Tuesday’s episode of HBO’s “Hard Knocks” featured Los Angeles Chargers running back Austin Ekeler, who spoke about the difficulty of undrafted players making an impact this year without preseason games. Ekeler was undrafted out of Western State, a Division II school in Colorado, and earned a roster spot by shining during the 2017 preseason. In March, he signed a $24.5-million contract.
That got me thinking about which Lions might not be around if they’d had the misfortune of trying to break into the NFL during a pandemic. The best example I could think of was quarterback Chase Daniel, who was undrafted out of Missouri in 2009 over concerns about his athleticism but had a great preseason that led to the New Orleans Saints signing him and launching a 10-year career.

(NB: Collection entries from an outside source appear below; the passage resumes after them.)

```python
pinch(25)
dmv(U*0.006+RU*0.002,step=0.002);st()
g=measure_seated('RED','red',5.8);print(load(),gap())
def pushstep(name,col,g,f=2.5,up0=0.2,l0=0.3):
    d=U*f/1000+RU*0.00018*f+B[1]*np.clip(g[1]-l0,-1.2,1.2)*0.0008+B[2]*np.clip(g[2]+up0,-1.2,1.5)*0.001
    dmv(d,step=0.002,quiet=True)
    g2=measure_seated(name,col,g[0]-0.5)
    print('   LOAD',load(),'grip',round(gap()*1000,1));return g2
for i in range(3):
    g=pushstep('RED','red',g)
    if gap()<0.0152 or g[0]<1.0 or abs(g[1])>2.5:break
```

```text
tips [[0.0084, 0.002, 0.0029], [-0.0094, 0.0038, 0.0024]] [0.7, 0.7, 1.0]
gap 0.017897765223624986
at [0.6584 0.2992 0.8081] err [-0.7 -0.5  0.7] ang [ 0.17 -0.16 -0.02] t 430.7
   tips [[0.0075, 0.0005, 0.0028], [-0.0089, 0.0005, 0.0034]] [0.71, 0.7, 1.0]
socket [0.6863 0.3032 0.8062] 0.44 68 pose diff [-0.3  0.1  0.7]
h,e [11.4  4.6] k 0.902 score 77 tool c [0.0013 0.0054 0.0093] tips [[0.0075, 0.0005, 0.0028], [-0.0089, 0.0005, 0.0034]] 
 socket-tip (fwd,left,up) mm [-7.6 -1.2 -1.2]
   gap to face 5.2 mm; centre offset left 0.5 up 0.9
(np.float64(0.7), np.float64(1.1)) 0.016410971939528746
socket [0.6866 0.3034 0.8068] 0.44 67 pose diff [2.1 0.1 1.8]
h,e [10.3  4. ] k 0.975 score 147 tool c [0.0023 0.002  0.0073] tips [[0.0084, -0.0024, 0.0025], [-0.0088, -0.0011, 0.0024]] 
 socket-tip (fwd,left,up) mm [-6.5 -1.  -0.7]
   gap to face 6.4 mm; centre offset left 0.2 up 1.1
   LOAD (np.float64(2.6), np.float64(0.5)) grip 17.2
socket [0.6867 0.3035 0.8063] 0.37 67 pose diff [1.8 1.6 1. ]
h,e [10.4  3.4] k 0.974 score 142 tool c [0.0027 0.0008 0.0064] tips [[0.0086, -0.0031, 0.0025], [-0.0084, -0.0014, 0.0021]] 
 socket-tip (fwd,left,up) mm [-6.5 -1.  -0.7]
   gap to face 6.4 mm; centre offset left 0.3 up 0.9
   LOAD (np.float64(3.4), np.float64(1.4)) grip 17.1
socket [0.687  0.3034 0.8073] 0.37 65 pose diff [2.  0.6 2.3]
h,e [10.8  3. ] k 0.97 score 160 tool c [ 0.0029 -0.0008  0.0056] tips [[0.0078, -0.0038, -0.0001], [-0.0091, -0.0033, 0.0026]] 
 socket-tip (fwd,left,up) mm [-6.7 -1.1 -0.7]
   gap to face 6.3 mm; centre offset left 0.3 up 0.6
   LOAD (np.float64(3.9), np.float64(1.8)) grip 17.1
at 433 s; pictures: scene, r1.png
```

One of the things I miss most about normal camp is the chance to catch up with players I’ve covered for a while. Marvin Jones and I have conversations in Spanish. Don Muhlbach and I have August birthdays, so we usually extend each other our best wishes.
But I just learned a fun fact about Muhlbach’s playing days at Texas A&M — sorry, I’m keeping it a secret for now — that I wish I could tease him about. Muhlbach is one of my all-time favorite Lions, and it’s fun to watch him squirm when he gets a little too much attention.